What to Know Before You Try it
EMDR therapy is considered to be safe, with many fewer side effects than those of prescription medications. That said, there are some side effects that you may experience.
EMDR therapy causes a heightened awareness of thinking which does not end immediately when a session does. This can cause light-headedness. It can also cause vivid, realistic dreams. It often takes several sessions to treat PTSD with EMDR therapy. This means that it doesn’t work overnight. The beginning of treatment may be exceptionally triggering to people starting to deal with traumatic events, precisely because of the heightened focus. While the therapy will likely be effective in the long run, it may be emotionally stressful to move through the course of treatment.

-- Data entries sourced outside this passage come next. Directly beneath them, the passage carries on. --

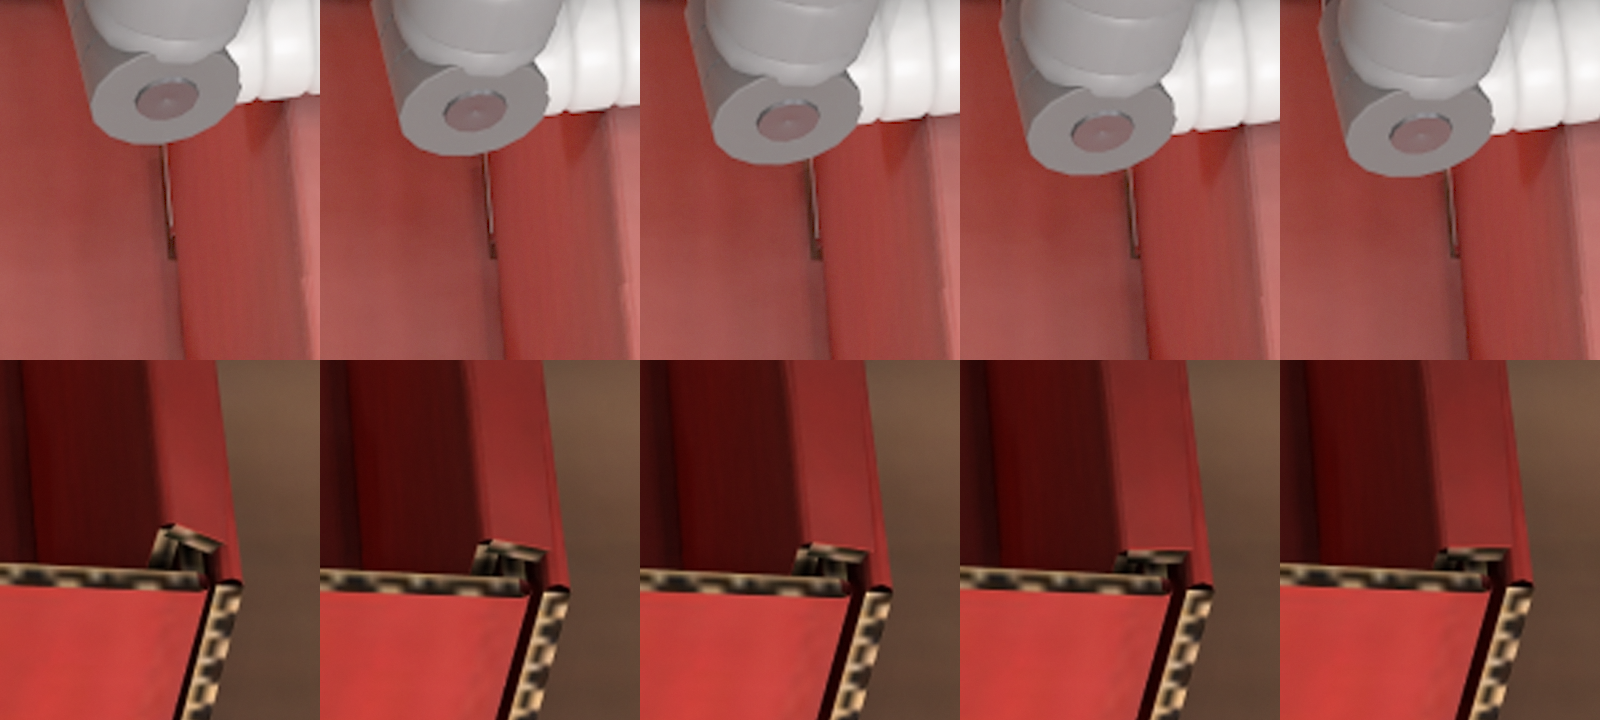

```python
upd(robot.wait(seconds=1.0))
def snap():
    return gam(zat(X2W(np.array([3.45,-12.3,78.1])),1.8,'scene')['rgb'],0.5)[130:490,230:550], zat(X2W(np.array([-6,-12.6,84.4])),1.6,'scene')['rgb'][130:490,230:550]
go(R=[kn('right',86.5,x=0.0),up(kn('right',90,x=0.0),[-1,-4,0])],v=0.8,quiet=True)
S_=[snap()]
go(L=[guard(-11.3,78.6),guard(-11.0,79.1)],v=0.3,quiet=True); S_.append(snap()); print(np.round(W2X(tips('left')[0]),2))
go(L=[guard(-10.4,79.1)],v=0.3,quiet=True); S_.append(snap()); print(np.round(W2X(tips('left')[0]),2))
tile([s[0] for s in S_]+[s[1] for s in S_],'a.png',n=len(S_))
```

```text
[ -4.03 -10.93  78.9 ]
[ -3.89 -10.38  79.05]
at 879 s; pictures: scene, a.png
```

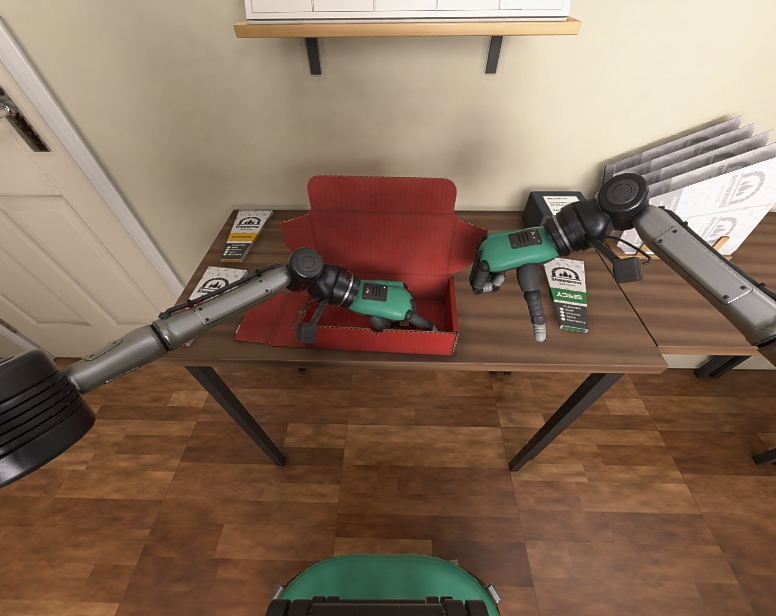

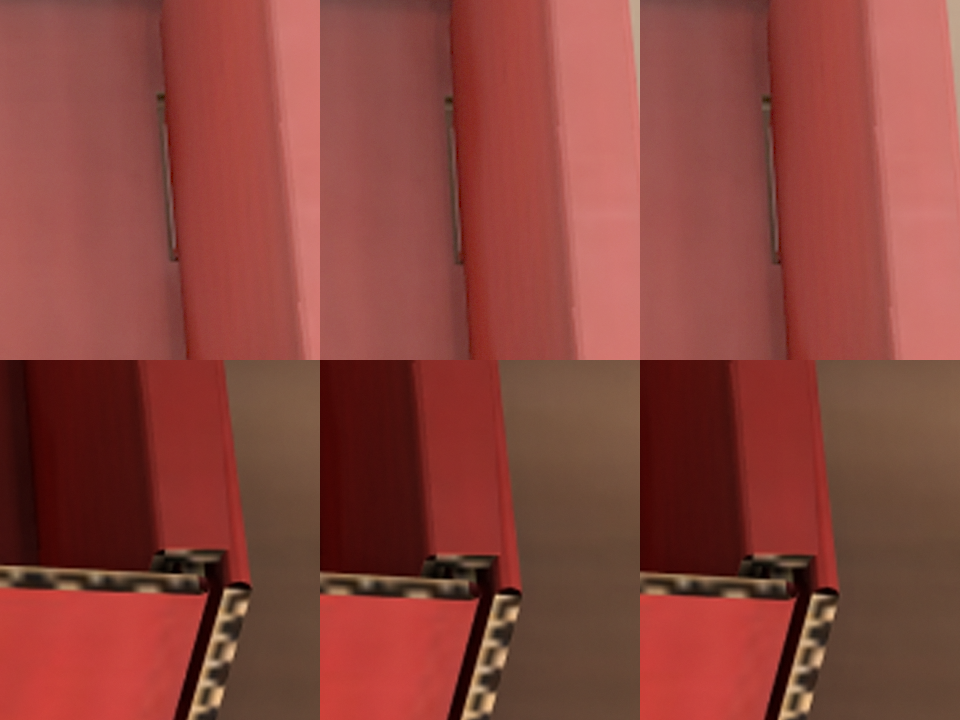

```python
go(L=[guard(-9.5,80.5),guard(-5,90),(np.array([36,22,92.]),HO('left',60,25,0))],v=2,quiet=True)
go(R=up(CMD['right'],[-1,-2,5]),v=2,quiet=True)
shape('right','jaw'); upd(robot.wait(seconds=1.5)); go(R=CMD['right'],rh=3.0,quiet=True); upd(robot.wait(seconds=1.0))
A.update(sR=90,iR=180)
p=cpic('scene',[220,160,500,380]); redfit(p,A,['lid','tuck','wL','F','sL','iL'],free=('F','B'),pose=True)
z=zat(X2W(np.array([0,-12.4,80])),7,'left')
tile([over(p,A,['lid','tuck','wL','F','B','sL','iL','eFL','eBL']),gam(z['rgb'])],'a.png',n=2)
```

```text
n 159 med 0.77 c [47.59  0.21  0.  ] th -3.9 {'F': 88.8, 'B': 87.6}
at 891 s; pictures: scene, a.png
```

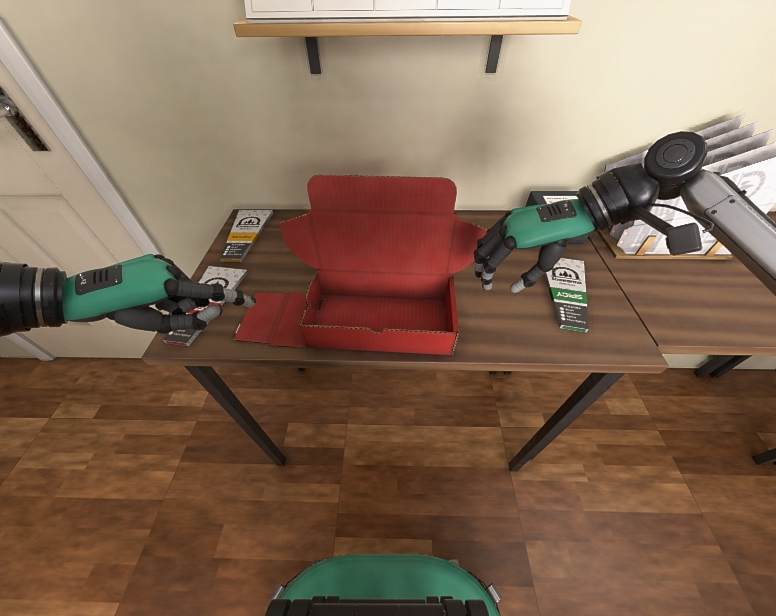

Talk to your therapist about this when you start treatment so you’ll know how to cope if you experience these symptoms.
What Can You Expect From EMDR?
An EMDR treatment session can last up to 90 minutes. First, your therapist will move their fingers back and forth in front of your face and ask you to follow these hand motions with your eyes. At the same time, the EMDR therapist will have you recall a disturbing event. This will include the emotions and body sensations that go along with it.
Gradually, the therapist will guide you to shift your thoughts to more pleasant ones. Some therapists use alternatives to finger movements, such as hand or toe-tapping or musical tones. People who use the technique argue that EMDR can weaken the effect of negative emotions. Before and after each EMDR treatment, your therapist will ask you to rate your level of distress. The hope is that your disturbing memories will become less disabling.
Although most research into EMDR has examined its use in people with PTSD, EMDR is sometimes used experimentally to treat many other psychological problems. They include:
- Panic attacks
- Eating disorders
- Anxiety, such as discomfort with public speaking or dental procedures
How Effective Is EMDR?
According to psychologist Francine Shapiro, almost 20,000 practitioners have been trained to use EMDR since the developed technique in 1989. While walking through the woods one day, Shapiro happened to notice that her own negative emotions lessened as her eyes darted from side to side. Then, she found the same positive effect in patients.
EMDR appears to be a safe therapy with no adverse side effects. Still, despite its increasing use, mental health practitioners debate EMDR’s effectiveness. Critics note that most EMDR studies have involved only small numbers of participants. However, other researchers have shown the treatment’s effectiveness in published reports that consolidated data from several studies.
Therefore, EMDR therapy has proven to be effective in treating trauma and PTSD. It may also help treat other mental conditions like anxiety, depression, and panic disorders. Some people may prefer this treatment to prescription medications, which can have unexpected side effects. Others may find that EMDR therapy strengthens the effectiveness of their drugs. If you think EMDR therapy is right for you, make an appointment with a licensed therapist.